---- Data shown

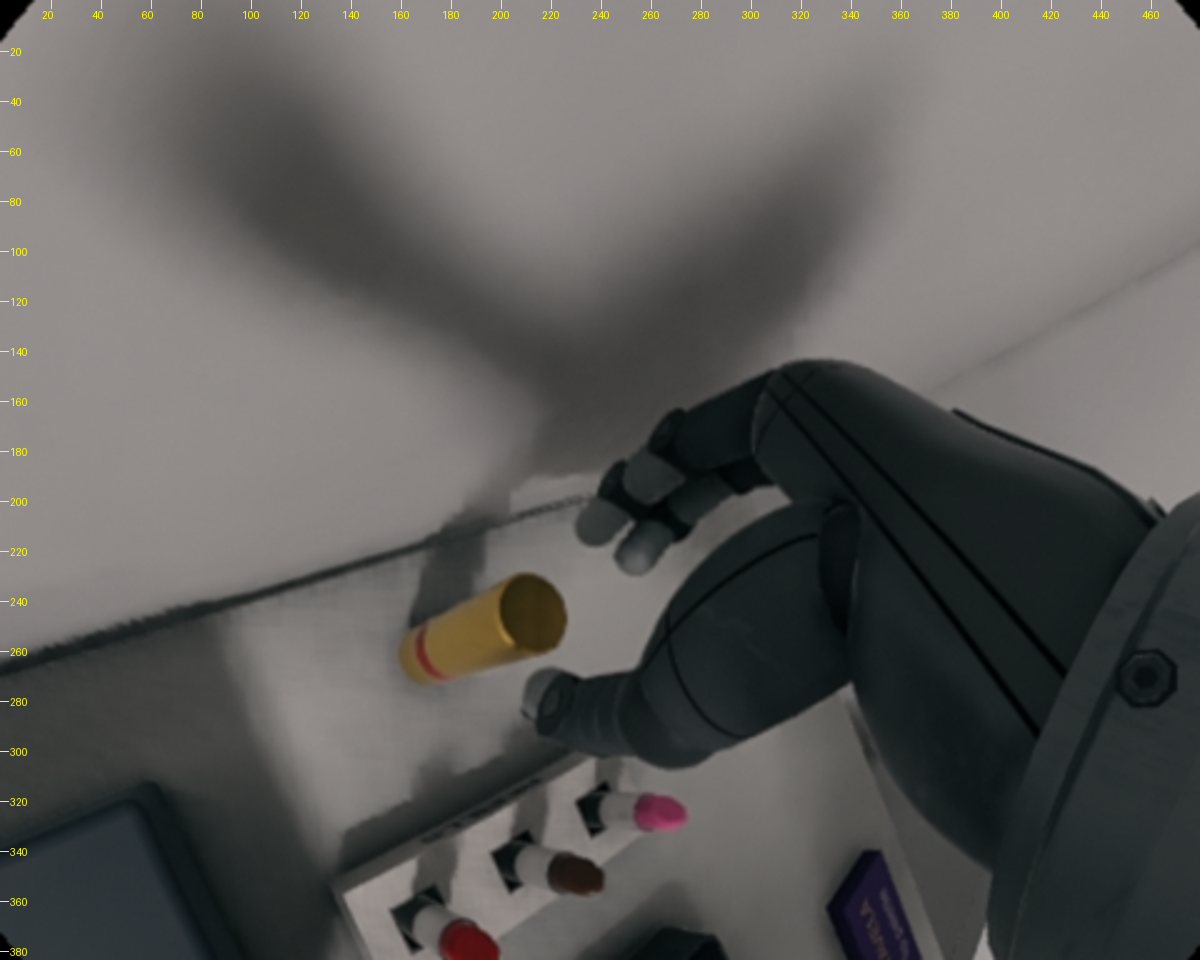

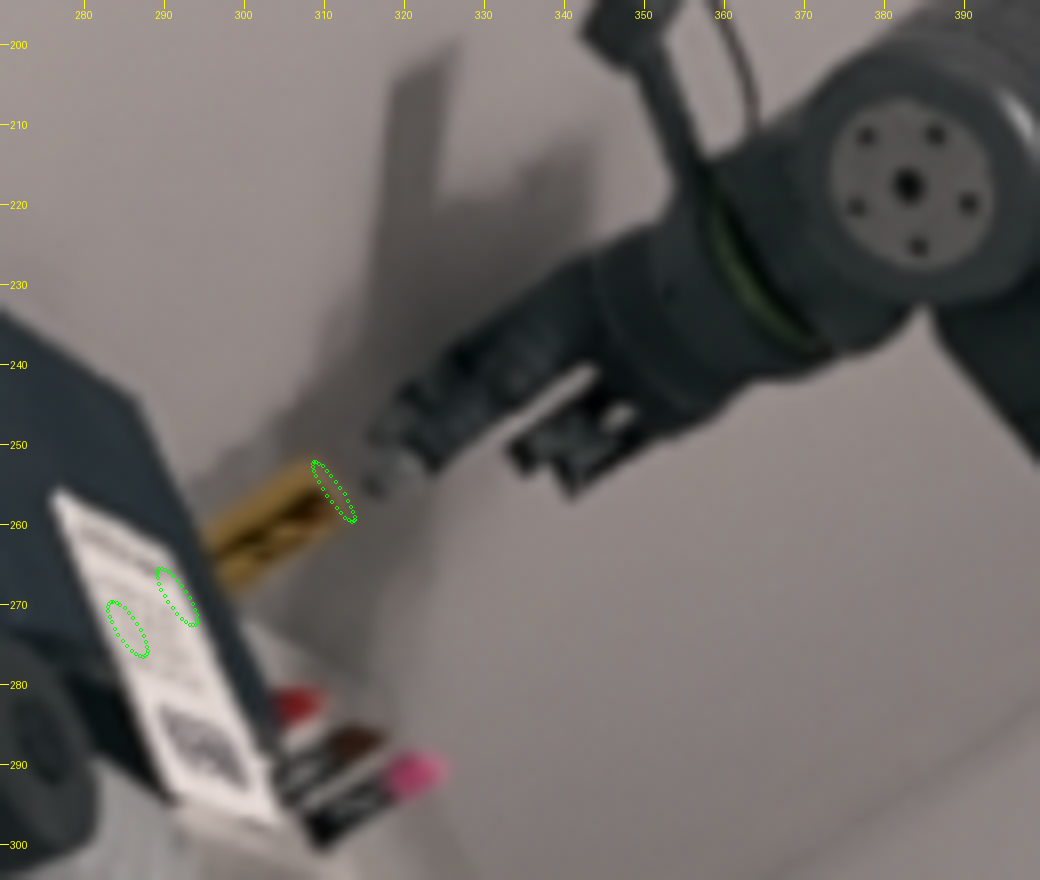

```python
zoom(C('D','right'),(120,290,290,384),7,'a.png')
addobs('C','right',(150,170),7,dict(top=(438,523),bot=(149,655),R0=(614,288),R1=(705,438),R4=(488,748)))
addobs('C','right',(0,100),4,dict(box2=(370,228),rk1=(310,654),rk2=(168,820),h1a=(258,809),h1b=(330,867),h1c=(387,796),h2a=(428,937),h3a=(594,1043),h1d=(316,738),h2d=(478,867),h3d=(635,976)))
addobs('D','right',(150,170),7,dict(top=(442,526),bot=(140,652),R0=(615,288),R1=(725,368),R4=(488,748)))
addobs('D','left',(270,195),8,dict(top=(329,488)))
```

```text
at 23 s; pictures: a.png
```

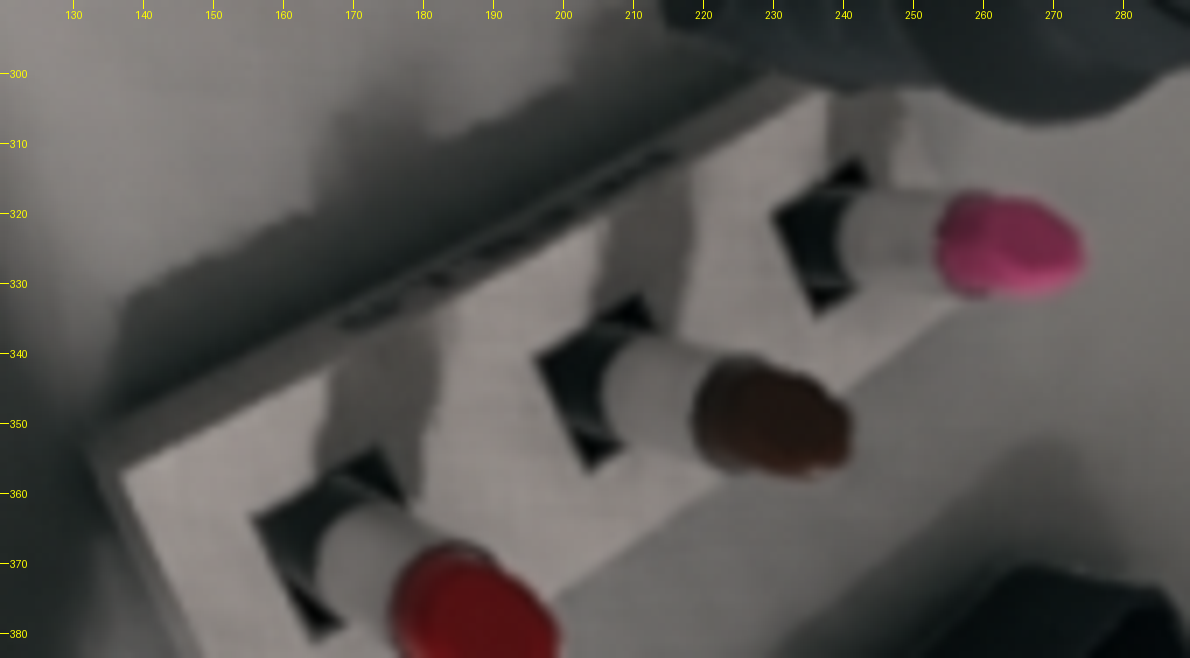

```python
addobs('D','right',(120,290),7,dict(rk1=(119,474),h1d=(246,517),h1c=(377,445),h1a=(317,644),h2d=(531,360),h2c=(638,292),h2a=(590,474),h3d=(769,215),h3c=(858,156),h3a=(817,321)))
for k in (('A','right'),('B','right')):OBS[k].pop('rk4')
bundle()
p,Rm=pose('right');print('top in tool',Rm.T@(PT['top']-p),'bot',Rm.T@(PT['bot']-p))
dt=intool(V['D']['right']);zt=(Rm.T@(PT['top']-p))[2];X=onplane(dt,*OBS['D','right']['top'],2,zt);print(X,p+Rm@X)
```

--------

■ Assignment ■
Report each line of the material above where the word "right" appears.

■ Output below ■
zoom(C('D','right'),(120,290,290,384),7,'a.png')
addobs('C','right',(150,170),7,dict(top=(438,523),bot=(149,655),R0=(614,288),R1=(705,438),R4=(488,748)))
addobs('C','right',(0,100),4,dict(box2=(370,228),rk1=(310,654),rk2=(168,820),h1a=(258,809),h1b=(330,867),h1c=(387,796),h2a=(428,937),h3a=(594,1043),h1d=(316,738),h2d=(478,867),h3d=(635,976)))
addobs('D','right',(150,170),7,dict(top=(442,526),bot=(140,652),R0=(615,288),R1=(725,368),R4=(488,748)))
addobs('D','right',(120,290),7,dict(rk1=(119,474),h1d=(246,517),h1c=(377,445),h1a=(317,644),h2d=(531,360),h2c=(638,292),h2a=(590,474),h3d=(769,215),h3c=(858,156),h3a=(817,321)))
for k in (('A','right'),('B','right')):OBS[k].pop('rk4')
p,Rm=pose('right');print('top in tool',Rm.T@(PT['top']-p),'bot',Rm.T@(PT['bot']-p))
dt=intool(V['D']['right']);zt=(Rm.T@(PT['top']-p))[2];X=onplane(dt,*OBS['D','right']['top'],2,zt);print(X,p+Rm@X)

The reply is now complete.